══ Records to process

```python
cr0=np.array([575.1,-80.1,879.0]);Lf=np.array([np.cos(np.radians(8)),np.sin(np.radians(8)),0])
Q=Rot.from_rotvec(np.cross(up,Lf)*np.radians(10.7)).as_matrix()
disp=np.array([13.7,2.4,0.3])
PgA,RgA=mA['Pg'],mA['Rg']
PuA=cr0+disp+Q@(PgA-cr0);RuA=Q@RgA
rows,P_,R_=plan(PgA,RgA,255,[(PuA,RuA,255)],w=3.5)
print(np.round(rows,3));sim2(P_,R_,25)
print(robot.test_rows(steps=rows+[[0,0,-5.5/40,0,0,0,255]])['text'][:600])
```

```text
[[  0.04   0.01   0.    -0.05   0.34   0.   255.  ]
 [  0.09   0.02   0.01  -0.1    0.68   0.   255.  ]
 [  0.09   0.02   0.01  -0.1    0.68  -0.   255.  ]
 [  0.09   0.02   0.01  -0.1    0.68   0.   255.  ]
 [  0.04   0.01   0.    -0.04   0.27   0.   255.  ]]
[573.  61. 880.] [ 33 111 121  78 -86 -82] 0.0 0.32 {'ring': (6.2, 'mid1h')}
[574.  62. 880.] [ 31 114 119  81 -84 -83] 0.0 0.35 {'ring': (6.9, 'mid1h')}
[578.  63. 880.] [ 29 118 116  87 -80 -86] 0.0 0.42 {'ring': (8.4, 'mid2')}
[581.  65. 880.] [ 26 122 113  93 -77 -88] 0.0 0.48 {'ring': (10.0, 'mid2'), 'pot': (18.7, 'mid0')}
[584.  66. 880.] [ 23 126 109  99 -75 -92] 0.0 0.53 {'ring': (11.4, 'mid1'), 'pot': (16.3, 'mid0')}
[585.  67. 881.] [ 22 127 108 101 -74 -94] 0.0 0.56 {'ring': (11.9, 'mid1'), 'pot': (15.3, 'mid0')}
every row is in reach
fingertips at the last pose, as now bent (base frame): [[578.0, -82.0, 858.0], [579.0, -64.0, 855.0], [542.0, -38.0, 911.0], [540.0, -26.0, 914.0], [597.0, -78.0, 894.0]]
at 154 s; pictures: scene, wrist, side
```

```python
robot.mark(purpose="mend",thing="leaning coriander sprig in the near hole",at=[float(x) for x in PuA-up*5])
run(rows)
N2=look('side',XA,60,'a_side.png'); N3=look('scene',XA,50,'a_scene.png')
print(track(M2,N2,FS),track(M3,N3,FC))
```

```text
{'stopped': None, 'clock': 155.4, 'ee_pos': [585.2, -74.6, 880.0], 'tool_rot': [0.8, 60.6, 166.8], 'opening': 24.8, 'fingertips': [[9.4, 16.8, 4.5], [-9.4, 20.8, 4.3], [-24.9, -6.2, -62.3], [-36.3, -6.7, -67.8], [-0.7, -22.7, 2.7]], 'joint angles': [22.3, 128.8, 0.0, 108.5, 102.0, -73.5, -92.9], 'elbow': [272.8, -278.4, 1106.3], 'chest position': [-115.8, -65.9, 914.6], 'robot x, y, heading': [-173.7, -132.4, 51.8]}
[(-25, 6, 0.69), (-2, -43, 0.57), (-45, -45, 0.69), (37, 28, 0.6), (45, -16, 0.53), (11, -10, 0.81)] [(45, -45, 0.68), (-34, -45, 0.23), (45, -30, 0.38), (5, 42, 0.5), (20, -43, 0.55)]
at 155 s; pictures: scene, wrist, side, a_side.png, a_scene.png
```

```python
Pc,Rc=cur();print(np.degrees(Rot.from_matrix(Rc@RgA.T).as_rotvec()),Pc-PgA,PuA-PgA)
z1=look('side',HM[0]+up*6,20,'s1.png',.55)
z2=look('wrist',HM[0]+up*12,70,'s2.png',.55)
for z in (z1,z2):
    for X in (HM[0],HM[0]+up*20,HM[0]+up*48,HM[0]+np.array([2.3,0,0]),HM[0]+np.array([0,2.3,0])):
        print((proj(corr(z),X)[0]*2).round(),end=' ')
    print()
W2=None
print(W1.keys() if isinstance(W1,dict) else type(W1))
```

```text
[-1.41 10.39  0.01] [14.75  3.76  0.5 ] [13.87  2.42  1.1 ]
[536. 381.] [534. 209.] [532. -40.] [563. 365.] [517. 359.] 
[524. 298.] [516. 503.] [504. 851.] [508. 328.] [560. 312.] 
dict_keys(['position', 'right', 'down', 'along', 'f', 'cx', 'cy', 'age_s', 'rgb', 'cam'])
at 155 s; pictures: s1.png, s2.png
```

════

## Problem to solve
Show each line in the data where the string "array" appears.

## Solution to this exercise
cr0=np.array([575.1,-80.1,879.0]);Lf=np.array([np.cos(np.radians(8)),np.sin(np.radians(8)),0])
disp=np.array([13.7,2.4,0.3])
    for X in (HM[0],HM[0]+up*20,HM[0]+up*48,HM[0]+np.array([2.3,0,0]),HM[0]+np.array([0,2.3,0])):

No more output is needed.